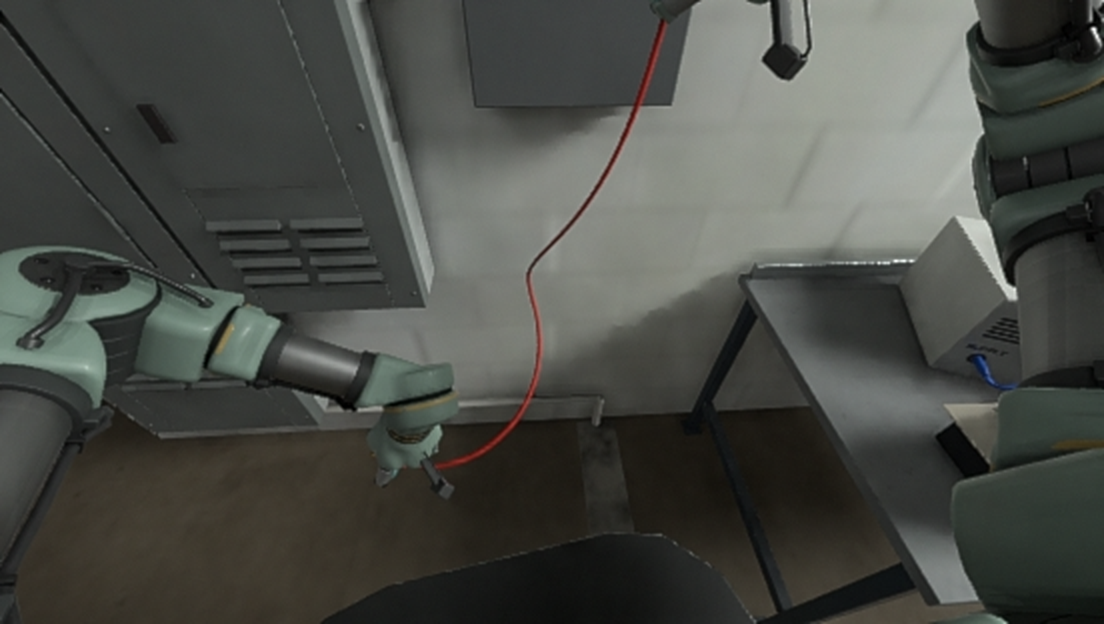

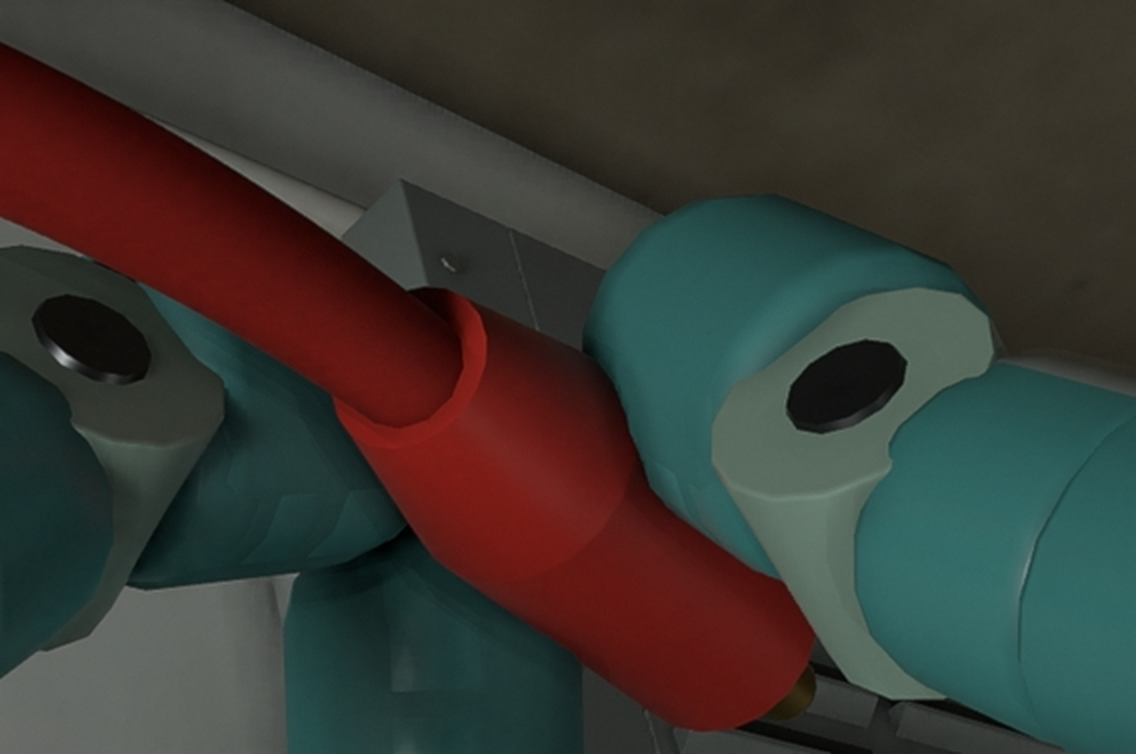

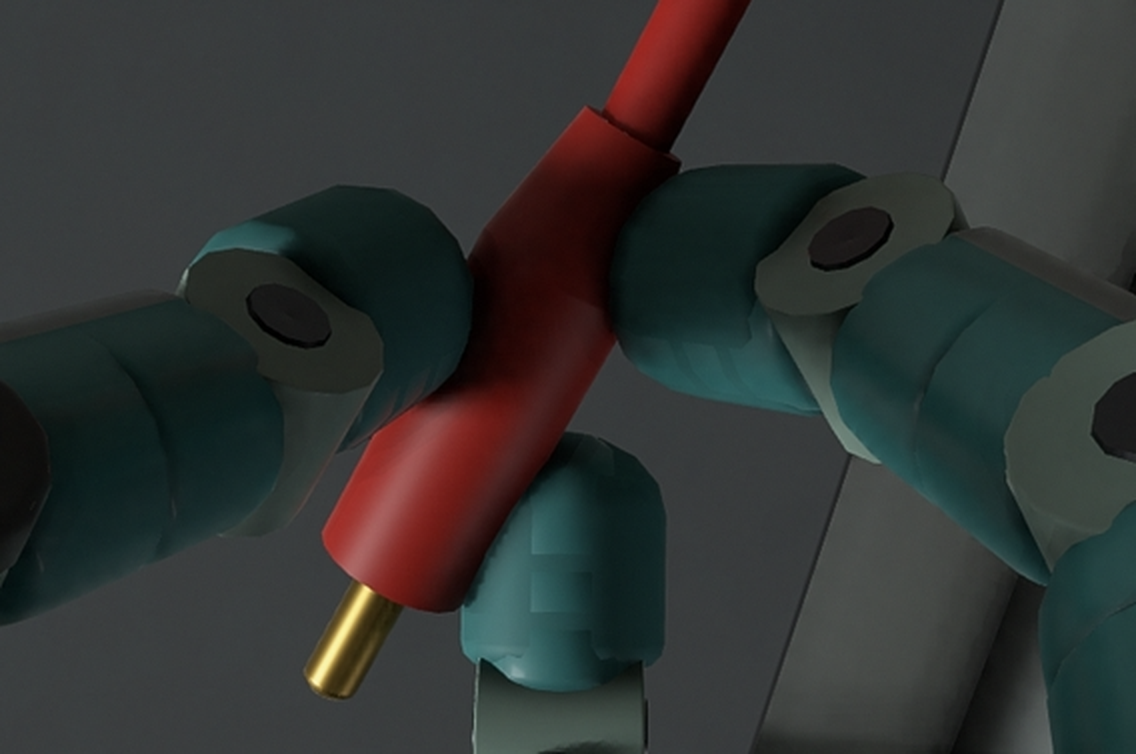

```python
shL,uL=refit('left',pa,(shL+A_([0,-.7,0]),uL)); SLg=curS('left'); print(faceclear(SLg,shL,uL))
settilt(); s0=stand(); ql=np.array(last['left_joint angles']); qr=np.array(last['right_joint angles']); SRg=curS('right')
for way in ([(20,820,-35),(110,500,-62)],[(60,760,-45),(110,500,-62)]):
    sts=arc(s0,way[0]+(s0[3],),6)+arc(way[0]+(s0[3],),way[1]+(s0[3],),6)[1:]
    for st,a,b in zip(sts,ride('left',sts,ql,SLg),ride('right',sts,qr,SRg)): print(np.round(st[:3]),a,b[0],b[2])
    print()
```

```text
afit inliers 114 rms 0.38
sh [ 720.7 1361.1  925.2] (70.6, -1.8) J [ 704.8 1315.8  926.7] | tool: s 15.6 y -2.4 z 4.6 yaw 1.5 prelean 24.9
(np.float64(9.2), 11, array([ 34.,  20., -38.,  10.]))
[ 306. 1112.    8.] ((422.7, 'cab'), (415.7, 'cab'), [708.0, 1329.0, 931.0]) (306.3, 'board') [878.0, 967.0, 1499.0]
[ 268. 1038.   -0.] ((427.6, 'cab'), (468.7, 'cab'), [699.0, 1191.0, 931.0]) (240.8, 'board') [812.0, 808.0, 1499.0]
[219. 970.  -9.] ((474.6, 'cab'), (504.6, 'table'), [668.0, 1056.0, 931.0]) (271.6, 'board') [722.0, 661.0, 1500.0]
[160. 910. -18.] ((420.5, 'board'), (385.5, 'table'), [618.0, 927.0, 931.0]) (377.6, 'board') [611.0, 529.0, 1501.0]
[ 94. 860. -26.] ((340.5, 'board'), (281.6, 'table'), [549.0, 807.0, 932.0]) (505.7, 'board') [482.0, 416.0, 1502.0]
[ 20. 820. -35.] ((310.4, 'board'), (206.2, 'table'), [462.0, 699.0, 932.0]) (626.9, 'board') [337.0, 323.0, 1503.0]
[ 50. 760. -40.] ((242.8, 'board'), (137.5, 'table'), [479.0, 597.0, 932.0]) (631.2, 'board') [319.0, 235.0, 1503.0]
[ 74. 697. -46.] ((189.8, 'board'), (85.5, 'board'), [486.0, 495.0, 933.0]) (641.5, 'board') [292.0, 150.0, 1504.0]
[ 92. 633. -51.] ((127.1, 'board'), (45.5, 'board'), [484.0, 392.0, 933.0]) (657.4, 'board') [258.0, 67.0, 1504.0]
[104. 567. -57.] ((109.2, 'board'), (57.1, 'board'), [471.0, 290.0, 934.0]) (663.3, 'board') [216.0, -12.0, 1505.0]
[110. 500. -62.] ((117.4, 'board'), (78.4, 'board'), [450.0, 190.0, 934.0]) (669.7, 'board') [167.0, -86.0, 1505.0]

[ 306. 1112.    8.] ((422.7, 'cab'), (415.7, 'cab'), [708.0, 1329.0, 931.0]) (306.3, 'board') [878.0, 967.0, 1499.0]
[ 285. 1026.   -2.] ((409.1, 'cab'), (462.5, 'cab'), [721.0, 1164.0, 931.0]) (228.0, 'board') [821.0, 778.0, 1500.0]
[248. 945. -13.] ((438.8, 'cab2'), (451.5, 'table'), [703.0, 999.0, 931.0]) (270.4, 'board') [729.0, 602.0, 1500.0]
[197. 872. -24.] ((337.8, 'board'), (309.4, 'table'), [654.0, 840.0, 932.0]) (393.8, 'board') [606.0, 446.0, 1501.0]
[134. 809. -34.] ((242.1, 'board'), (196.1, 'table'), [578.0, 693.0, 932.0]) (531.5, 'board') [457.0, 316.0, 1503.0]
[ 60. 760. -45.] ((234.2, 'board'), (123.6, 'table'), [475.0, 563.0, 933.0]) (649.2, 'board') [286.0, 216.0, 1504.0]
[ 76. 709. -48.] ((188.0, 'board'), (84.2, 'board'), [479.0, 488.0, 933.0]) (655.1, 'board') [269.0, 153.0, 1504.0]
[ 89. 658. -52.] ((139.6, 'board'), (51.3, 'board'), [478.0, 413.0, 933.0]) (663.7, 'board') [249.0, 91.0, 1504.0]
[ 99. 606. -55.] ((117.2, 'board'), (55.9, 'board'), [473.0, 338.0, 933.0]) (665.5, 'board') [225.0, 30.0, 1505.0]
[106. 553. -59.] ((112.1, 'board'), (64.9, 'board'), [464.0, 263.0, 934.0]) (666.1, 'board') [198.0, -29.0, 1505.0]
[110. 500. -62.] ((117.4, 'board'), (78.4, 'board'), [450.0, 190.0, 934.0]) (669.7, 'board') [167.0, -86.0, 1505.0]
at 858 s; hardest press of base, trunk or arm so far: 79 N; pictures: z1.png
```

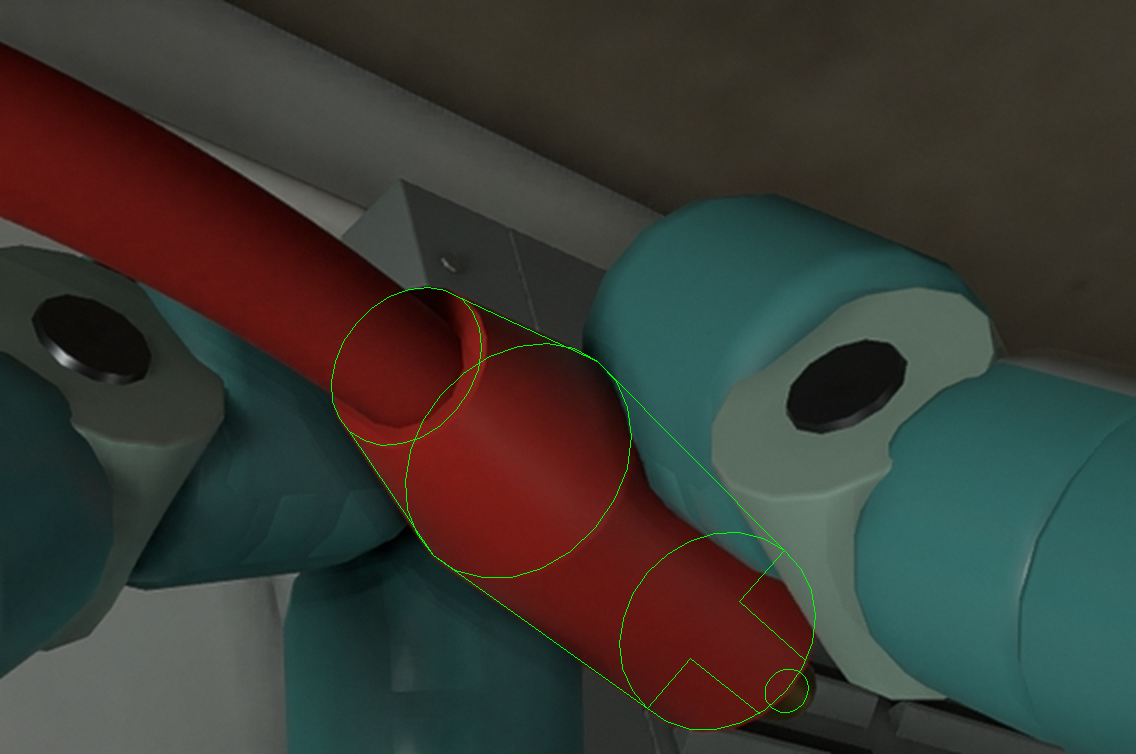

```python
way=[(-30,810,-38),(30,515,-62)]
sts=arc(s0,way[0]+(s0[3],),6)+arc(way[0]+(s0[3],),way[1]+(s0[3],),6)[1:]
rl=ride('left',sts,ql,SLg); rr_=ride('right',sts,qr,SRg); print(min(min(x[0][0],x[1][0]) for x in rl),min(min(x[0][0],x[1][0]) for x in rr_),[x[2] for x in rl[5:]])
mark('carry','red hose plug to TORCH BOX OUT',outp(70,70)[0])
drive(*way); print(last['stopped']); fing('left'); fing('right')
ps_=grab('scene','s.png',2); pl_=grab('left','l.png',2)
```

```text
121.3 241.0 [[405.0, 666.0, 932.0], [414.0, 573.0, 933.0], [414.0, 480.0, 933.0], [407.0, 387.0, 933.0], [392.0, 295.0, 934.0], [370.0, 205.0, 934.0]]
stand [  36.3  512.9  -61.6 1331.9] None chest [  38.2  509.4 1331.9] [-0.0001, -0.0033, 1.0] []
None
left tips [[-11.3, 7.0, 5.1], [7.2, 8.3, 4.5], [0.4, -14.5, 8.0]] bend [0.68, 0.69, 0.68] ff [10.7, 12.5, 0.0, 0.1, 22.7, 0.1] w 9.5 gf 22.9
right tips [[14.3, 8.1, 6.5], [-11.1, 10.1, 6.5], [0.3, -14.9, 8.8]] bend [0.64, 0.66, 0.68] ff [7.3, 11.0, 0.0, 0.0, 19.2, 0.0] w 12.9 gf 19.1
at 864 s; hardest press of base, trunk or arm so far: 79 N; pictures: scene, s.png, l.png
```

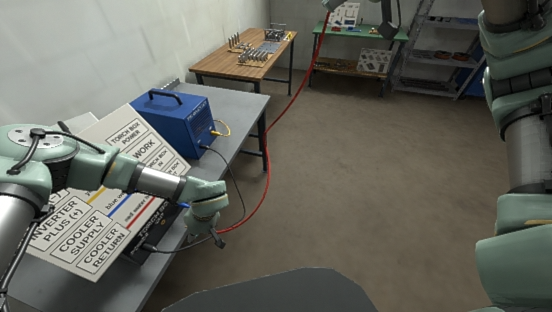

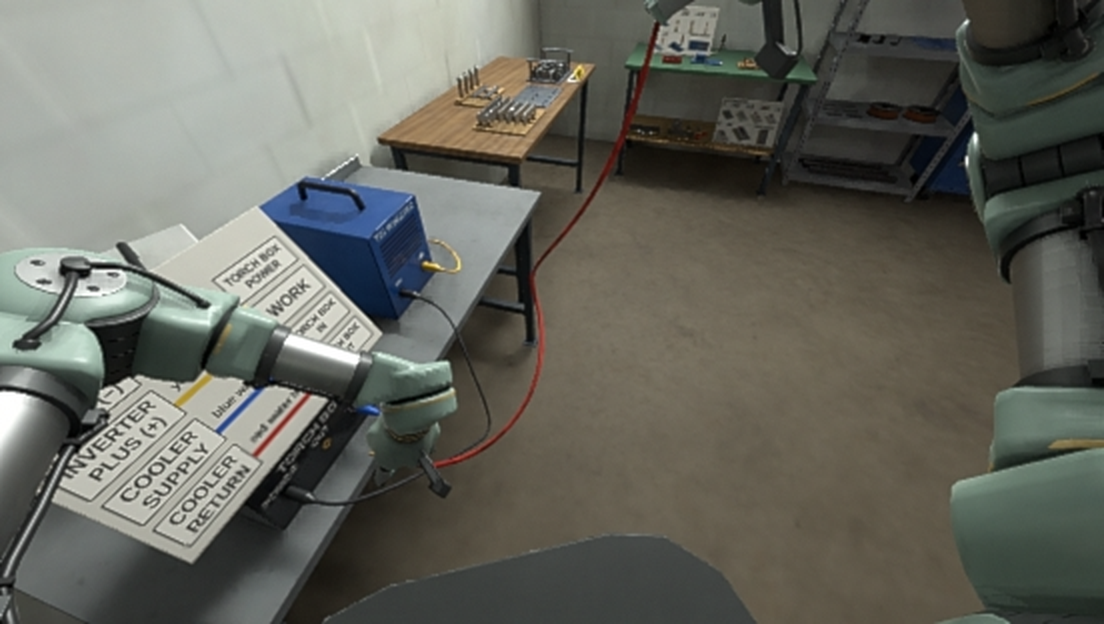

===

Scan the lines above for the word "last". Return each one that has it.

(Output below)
settilt(); s0=stand(); ql=np.array(last['left_joint angles']); qr=np.array(last['right_joint angles']); SRg=curS('right')
drive(*way); print(last['stopped']); fing('left'); fing('right')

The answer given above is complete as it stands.